Sunday, February 20, 2011

Theatre Restaurants (Vue de Monde, not Dracula's)

Venue: Vue de Monde
Style: Modern French, Molecular Gastronomy
Address: Normanby Chambers, 430 Little Collins St, Melbourne [Google Maps]
Phone: (03) 9691 3888
Hours: Lunch Tue-Fri & Sun 12:00pm-2:00pm / Dinner Mon-Sat 6:00pm-11:00pm
Prices: Lunch Express $60 / A la carte 4 courses $150 / Gastronomes 10+ courses $250
Bookings: Absolutely necessary, can be made by telephone or online

Note: Vue de Monde has since relocated to Level 55, Rialto, 525 Collins Street, Melbourne [Google Maps]



Once upon a dinner service, I was in the midst of explaining saltimbocca to a guest, when the head chef's voice came bellowing out of the bowels of the kitchen. "Nice work, genius.
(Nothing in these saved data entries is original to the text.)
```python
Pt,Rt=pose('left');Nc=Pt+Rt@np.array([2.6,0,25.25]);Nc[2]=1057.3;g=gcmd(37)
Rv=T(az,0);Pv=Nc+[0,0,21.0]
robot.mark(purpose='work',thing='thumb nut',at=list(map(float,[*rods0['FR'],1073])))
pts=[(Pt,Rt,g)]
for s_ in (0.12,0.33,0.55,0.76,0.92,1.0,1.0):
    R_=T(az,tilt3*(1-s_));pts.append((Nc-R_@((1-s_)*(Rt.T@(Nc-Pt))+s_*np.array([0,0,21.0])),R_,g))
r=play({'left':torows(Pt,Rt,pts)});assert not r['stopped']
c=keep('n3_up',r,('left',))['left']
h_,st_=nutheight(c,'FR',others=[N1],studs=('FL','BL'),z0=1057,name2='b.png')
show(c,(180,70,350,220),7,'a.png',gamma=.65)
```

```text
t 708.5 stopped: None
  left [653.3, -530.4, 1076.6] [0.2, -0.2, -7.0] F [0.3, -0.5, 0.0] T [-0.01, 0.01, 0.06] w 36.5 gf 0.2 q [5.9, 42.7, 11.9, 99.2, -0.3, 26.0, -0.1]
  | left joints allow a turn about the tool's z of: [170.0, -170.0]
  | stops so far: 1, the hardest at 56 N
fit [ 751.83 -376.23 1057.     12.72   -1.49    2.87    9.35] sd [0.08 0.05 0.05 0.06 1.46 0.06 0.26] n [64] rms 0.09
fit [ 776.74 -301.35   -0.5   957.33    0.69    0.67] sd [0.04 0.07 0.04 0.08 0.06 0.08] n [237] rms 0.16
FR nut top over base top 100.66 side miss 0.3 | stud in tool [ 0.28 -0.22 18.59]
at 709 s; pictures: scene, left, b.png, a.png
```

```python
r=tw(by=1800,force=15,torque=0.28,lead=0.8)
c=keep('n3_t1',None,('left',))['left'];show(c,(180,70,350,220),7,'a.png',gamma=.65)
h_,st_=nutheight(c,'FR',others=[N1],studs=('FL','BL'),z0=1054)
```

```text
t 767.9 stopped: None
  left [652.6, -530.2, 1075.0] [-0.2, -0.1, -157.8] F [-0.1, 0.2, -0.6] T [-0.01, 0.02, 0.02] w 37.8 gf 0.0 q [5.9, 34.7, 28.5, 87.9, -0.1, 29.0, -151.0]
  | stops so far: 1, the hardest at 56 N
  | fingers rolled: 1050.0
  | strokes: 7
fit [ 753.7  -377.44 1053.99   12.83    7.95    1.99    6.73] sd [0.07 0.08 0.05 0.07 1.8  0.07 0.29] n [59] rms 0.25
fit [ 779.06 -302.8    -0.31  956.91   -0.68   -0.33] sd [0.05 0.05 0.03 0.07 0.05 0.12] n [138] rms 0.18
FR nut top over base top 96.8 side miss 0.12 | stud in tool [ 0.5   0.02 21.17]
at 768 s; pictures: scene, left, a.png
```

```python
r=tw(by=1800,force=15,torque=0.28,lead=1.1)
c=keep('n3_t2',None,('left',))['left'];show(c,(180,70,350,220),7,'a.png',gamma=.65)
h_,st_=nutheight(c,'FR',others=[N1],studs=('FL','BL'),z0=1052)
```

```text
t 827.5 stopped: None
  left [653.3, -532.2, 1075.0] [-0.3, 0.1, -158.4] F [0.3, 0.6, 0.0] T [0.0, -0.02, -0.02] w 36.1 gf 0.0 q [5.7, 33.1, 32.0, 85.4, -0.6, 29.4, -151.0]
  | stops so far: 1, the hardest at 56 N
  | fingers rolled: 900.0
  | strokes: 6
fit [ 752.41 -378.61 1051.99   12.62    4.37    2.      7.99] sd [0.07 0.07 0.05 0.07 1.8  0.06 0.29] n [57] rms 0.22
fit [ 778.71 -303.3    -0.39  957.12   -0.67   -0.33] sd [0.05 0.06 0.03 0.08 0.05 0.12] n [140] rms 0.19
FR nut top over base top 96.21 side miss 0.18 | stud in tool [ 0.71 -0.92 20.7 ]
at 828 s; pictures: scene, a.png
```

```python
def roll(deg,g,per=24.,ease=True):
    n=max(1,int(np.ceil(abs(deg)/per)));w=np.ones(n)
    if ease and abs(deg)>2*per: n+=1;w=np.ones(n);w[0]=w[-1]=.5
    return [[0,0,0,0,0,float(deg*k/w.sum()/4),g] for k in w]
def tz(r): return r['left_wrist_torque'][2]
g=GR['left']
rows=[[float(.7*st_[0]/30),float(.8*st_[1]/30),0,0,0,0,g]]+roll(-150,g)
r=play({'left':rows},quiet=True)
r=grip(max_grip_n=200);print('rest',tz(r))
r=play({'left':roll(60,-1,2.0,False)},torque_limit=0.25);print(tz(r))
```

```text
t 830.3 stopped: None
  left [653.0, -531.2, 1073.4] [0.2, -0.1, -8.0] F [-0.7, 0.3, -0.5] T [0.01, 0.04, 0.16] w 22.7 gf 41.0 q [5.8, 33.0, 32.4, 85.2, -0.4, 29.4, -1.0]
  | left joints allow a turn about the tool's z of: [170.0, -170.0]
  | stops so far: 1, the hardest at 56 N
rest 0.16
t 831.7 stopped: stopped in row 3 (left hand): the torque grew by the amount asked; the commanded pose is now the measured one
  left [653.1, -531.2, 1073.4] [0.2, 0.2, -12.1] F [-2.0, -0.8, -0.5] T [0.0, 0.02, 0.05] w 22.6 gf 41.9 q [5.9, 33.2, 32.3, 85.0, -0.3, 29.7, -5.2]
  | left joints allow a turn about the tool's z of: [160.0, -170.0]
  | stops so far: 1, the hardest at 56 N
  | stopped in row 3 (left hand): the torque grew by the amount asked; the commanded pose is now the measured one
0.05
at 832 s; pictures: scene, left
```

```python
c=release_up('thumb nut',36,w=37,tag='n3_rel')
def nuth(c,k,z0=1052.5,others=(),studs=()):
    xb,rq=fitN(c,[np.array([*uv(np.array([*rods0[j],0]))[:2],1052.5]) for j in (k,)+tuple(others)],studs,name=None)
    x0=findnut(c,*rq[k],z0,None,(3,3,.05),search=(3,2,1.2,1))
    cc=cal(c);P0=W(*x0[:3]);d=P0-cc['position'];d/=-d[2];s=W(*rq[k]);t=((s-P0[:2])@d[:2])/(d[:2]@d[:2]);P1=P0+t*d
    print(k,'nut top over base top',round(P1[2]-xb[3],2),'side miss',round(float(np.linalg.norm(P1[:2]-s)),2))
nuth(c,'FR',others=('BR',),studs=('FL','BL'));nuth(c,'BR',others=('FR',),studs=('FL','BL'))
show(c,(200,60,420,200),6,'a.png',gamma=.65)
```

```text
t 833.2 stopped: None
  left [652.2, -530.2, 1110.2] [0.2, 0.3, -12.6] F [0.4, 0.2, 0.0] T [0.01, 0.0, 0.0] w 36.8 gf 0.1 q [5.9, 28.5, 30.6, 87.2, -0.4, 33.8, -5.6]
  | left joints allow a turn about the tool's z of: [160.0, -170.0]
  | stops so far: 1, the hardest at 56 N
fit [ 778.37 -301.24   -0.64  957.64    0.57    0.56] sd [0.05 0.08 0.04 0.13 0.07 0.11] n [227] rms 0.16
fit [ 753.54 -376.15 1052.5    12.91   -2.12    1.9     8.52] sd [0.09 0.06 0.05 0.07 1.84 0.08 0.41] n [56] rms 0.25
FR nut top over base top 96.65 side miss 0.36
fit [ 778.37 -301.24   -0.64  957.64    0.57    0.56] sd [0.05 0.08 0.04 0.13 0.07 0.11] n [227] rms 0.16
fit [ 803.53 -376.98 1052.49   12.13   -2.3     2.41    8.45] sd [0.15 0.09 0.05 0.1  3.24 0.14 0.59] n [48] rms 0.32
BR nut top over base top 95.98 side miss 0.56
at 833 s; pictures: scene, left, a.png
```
I'd get more value out of you as sixty kilos of mince than as a sous chef!" Stoicism was not his strong point and while the food he served was delicious, diners were regularly subjected to his theatrics, which occasionally turned into a front-of-house floorshow, provided we'd all been too busy to keep count of his vodka shots.

Melbourne's Vue de Monde was one of the first restaurants to introduce me to dining as adventure. Six years ago, I wrote that eating there had cemented my curiosity about food and my desire to step outside of my culinary comfort zone. VDM is the lovechild of the dining room and the circus, with all the promise of a formal meal service punctuated by moments of wonder and spectacle. And with a kitchen that is set up like a stage, lit up and imposing on the dining room, guests may marvel at chefs who juggle, tame wily sauces and traverse a tightrope of logistics, never breaking a sweat or resorting to Wyborowa-fuelled tirades (not during service, anyway).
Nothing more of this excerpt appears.